A school counselor by profession, Lizbeth gets a six-month job in Brazil, and is glad for the adventure. Working in Rio de Janeiro, she learns about the Confederados, Southerners who immigrated to South America instead of remaining in cities such as Charleston, S.C., after the Civil War.

Lizbeth, who is white, dives into research about her forebears. She finds out about her Black family members — who lived in Brazil, then relocated to the American South where they faced hostility from their white kin.

The ending of “Exiled South” acknowledges the pain suffered by Lizbeth and by her family — Black, white and mixed. It hints, just barely, at the possibility of reconciliation, generations later.

“I wanted to make it real. This is not the made-for-Netflix world,” Cannon said in an interview Friday.

She grew up in a family with diverse worldviews. There were some very different stories told in various households, and there were sets of grandparents that didn’t speak to each other.

As an adult, Cannon followed her wanderlust and her curiosity about history on the personal and global scale. She’s lived in several U.S. cities, consulted for the Boeing Co. and worked for the U.S. State Department in Chile.

During her girlhood summers in South Carolina, Cannon heard vivid family stories from her grandmother, who lived to be 101. This grandmother was the descendant of a woman who experienced the battle of Charleston, S.C., in 1863.

“When I got to be an adult, I started looking deeper,” into the tales passed down from the women in her family.

“It was always in the back of my head to write a different story,” she said.

Cannon is a psychotherapist, now retired from practice. She coauthored a self-help book about her specialty: “Mixed Blessings: A Guide to Multicultural and Multiethnic Relationships,” with Rhoda Berlin in 2013. Writing that nonfiction work was a collaborative effort, Cannon said, while “Exiled South” was a relatively solitary one.

That’s not to say she didn’t have a good time writing it.

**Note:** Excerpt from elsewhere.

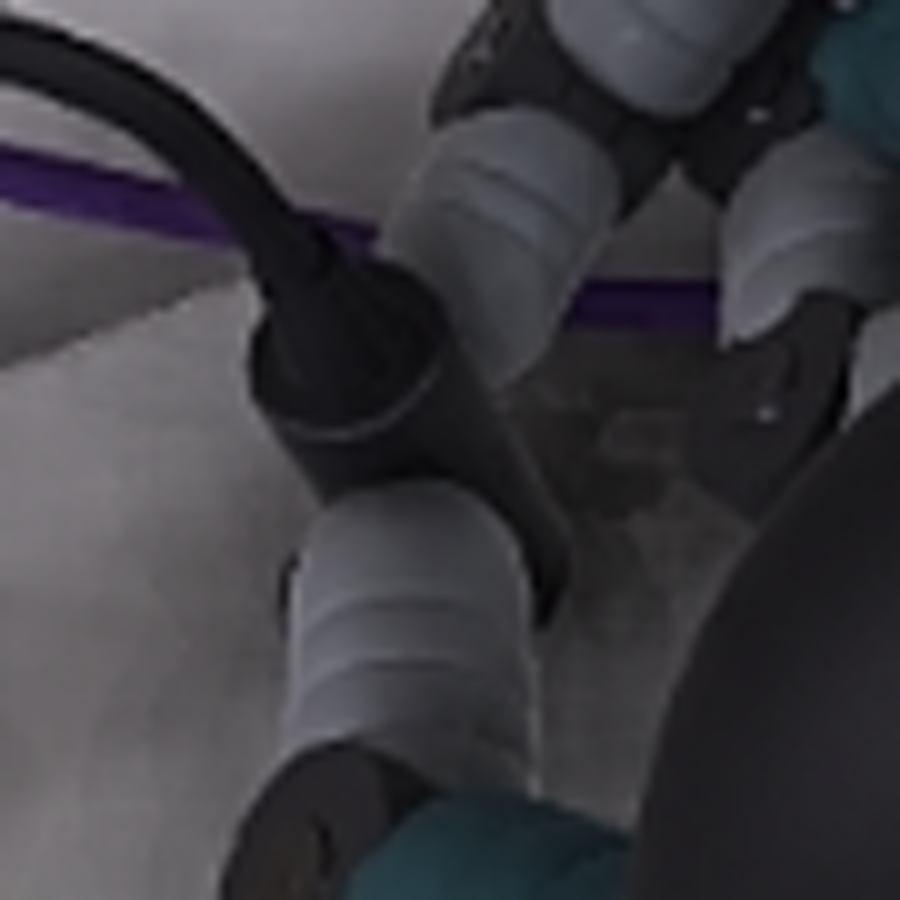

Inventing the characters and story was “a blast,” she said. There were also challenges: Cannon is dyslexic.

“Never in my wildest dreams could I have become a writer without a community of supporters who believed in me,” she writes in the acknowledgments at the back of “Exiled South.” She thanks her “deep reading writer friends” along with her editor, her publisher and her husband, Charlie Cannon.

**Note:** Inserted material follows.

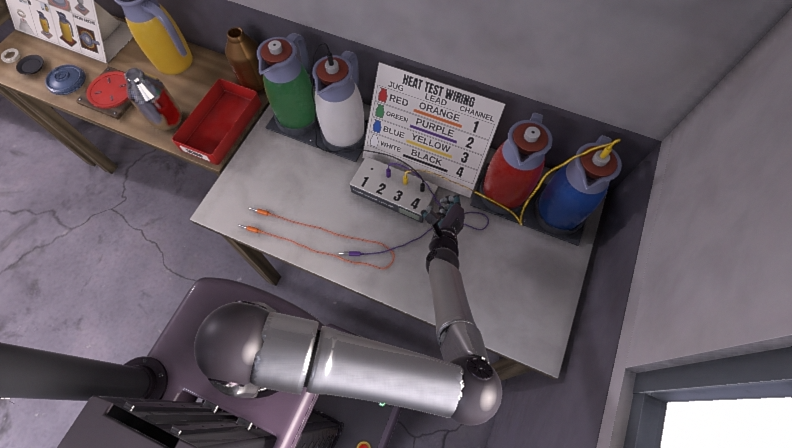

The author’s hope for her novel is that it will reflect the struggles of people who lived through the Civil War, who left the South for a foreign country in another hemisphere, and who found no welcome when they returned to the home of their parents and grandparents.

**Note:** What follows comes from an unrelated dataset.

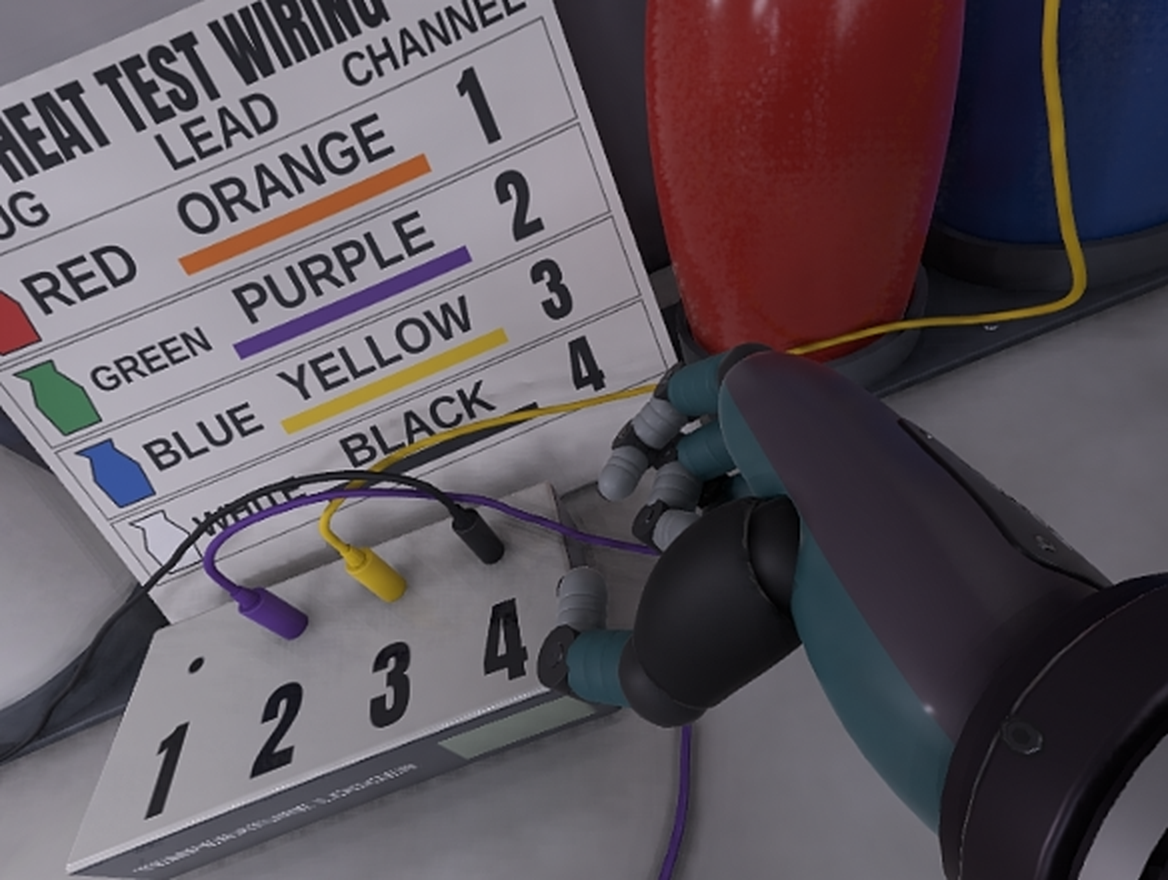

If the book has a message, it’s that you never know what someone has gone through — or what their family has endured. It’s about “not making assumptions about people based on appearances, or where someone is from, or what their last name is,” Cannon said.

“Exiled” is also an antiwar book, she added. War has caused too many tragedies on all sides.

“This [book] was something of the heart,” Cannon said. Now, she’s working on her next novel.